On Copacabana Beach in Rio de Janeiro, a line of 26 black crosses stand in the sand, with the Stars and Stripes behind them and a pot of flowers alongside.
They are the tribute of the group Rio de Paz -- River of Peace -- to the victims at Sandy Hook Elementary School, from a group that knows all too well what tragedies gun violence can inflict on society.
Brazil, Norway, Britain, France and Australia are among many countries that have seen terrible episodes of gun violence in recent years.
But alongside the many expressions of sympathy and condolences that have poured into Newtown, Connecticut, from around the world, there is also a sense of bewilderment that such tragedies happen on an almost routine basis in America.
"Routine" may seem an exaggerated or callous description, but it was President Barack Obama who said at an interfaith service Sunday night in Newtown: "We can't accept events like this as routine."
Even so, commentaries from abroad often include a sense of resignation that much can or will be done to prevent such atrocities in the future.
John Cassidy, who is British and blogs for The New Yorker, writes of driving to his hometown of Leeds in northern England, as he heard the news of the killings at Sandy Hook.
"Nowhere have mass shootings been as prevalent as the United States, and nowhere has the policy reaction been so pathetic," he wrote this weekend.
Brian Masters, writing in the UK's Daily Telegraph, agreed.
"No American politician will have the nerve to propose the only cure to this repetitive insanity, which would be a sensible, mature and responsible attitude towards the ownership and use of guns," he predicted.
In the Israeli newspaper Yedioth Ahronoth, commentator Tzipi Shmilovitz was more brutal.
"America is not ready to talk about how it is easier to get a handgun than it is to see a doctor, not ready to speak about the video games that have extreme violence. It is just willing to sweep up everything under the carpet of tears."
And over at Haaretz, one of Israel's leading commentators, Chemi Shalev, lamented a "combustible mix of angry American young men, often disturbed and usually white, spurred on by the pervasive and always growing presence of limitless violence in popular American culture, together with the easy-access, open market of guns and ammo, which together produce these shooting slaughters with such sickening regularity. ...
"And if you pour in the often gruesome violence so rampant in the computer and video games that so many American boys are weaned on and addicted to, it should come as no surprise, perhaps, that not only are the most evil and inhuman of mass murders possible, they may soon become commonplace," he added.
Such observations are not new. Five years ago Chris Lockwood, U.S. editor of The Economist wrote in the Los Angeles Times: "We might be a little surprised that a country with all the ingenuity and energy that America has seems simply to throw up its hands when it comes to guns, and in effect declares that the homicide rate and regular appalling school massacres, are insolvable problems."

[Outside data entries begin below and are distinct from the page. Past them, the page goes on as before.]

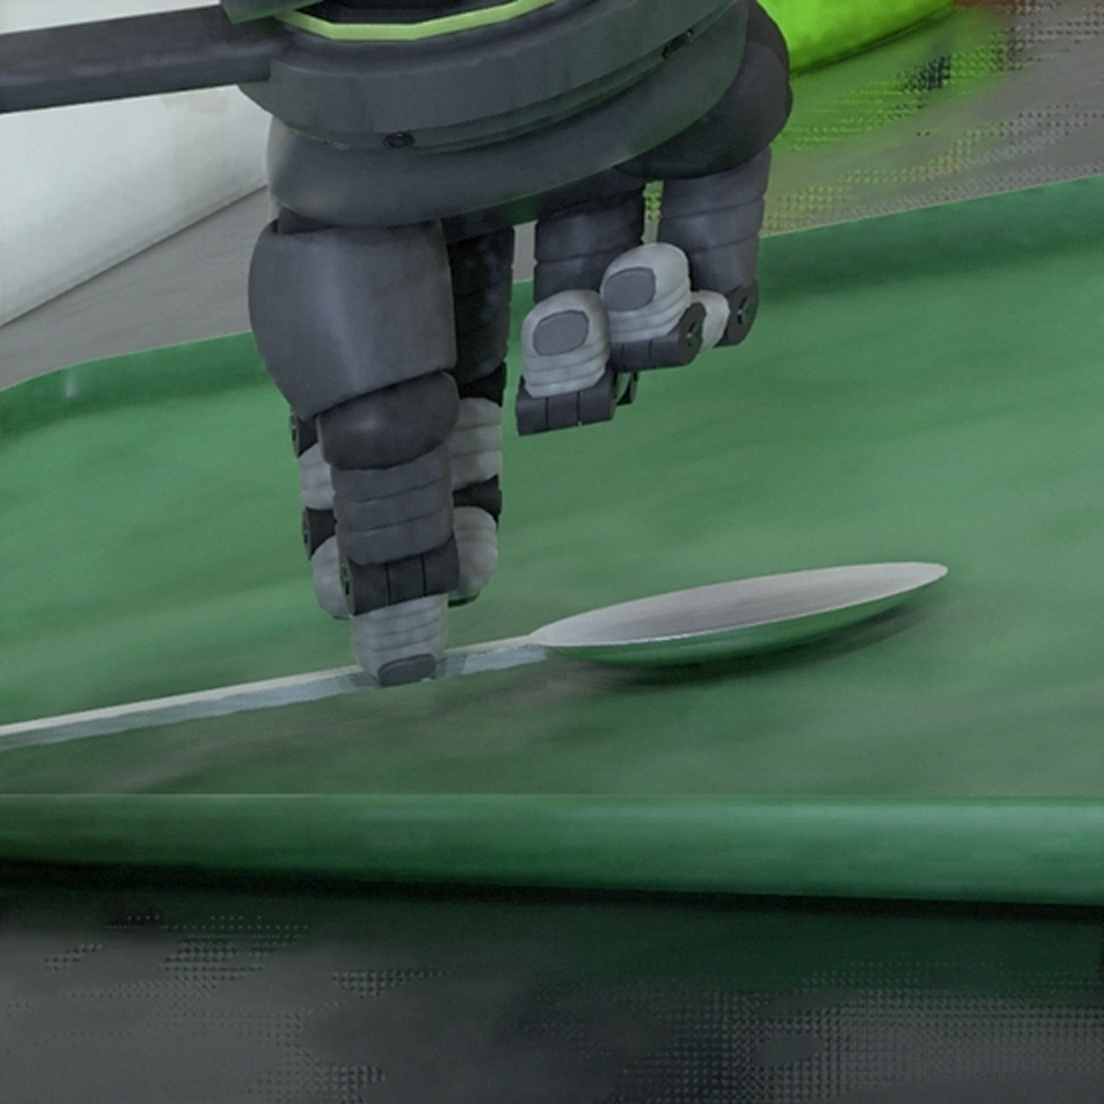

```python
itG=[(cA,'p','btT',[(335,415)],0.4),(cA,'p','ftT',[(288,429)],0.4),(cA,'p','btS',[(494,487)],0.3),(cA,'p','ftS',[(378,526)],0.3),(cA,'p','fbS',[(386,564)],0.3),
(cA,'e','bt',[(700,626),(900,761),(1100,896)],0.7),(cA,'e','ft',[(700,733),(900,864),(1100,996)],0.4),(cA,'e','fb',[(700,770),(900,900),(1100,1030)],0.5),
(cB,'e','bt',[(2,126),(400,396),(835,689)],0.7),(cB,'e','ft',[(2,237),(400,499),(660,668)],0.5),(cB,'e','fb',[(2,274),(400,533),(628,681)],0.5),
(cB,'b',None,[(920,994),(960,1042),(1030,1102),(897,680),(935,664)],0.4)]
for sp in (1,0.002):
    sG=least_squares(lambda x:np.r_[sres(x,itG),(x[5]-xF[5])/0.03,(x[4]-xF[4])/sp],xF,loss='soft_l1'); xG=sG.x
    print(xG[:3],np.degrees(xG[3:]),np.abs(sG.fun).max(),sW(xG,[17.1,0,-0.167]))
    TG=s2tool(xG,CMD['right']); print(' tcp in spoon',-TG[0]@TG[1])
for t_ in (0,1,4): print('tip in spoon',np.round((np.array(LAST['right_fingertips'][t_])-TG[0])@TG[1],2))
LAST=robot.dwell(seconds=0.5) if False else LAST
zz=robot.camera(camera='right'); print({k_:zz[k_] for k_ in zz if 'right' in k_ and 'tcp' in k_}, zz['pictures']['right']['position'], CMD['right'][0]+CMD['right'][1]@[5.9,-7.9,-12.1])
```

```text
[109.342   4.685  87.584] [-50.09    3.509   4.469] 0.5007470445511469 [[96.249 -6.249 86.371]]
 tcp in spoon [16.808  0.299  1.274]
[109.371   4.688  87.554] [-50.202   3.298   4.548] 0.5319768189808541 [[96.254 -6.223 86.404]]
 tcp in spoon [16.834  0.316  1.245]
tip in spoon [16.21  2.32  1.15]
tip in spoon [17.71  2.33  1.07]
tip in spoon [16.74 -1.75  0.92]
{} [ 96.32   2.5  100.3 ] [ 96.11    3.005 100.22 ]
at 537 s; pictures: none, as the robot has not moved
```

Obama has now suggested otherwise -- broadening his existing support for a ban on assault weapons.
"We can't tolerate this anymore; these tragedies must end," he said Sunday.
"We will be told that the causes are complex and that is true. No single law, no set of laws can eliminate evil and prevent acts of violence, but that can't be an excuse for inaction," he continued.
Commentators and academics from other countries who have looked at this "inaction" in America often raise the following points.
The polarization in U.S. politics means that on the really difficult issues, paralysis is more likely than progress. The power of lobbying interests -- and in the case of guns that means the National Rifle Association -- contributes to that paralysis, they say.
They also assert that the U.S. Constitution and its political culture protects individual liberty -- or license -- to a much greater degree than is the case almost anywhere else. That includes allowing the ownership of powerful firearms capable of killing dozens within a minute.
Sixteen years ago, both Australia and the United Kingdom saw gun rampages similar to those at Virginia Tech, the Sikh temple in Wisconsin, the theater in Aurora, Colorado, and Sandy Hook.
In the town of Dunblane, Scotland, 16 children and one adult were shot dead at an elementary school in 1996. The gunman then shot himself. The atrocity led to revisions to the Firearms Act that in effect banned the possession of handguns in Britain.
Jack Straw, the minister who pushed the legislation through Parliament, said after the Sandy Hook killings that he would "not put money" on U.S. laws changing.
In a BBC interview, Straw added: "I think sensible people want it to happen, but the National Rifle Association, which is this extraordinary gun lobby and gun manufacturers' lobby, controls politics in a number of states."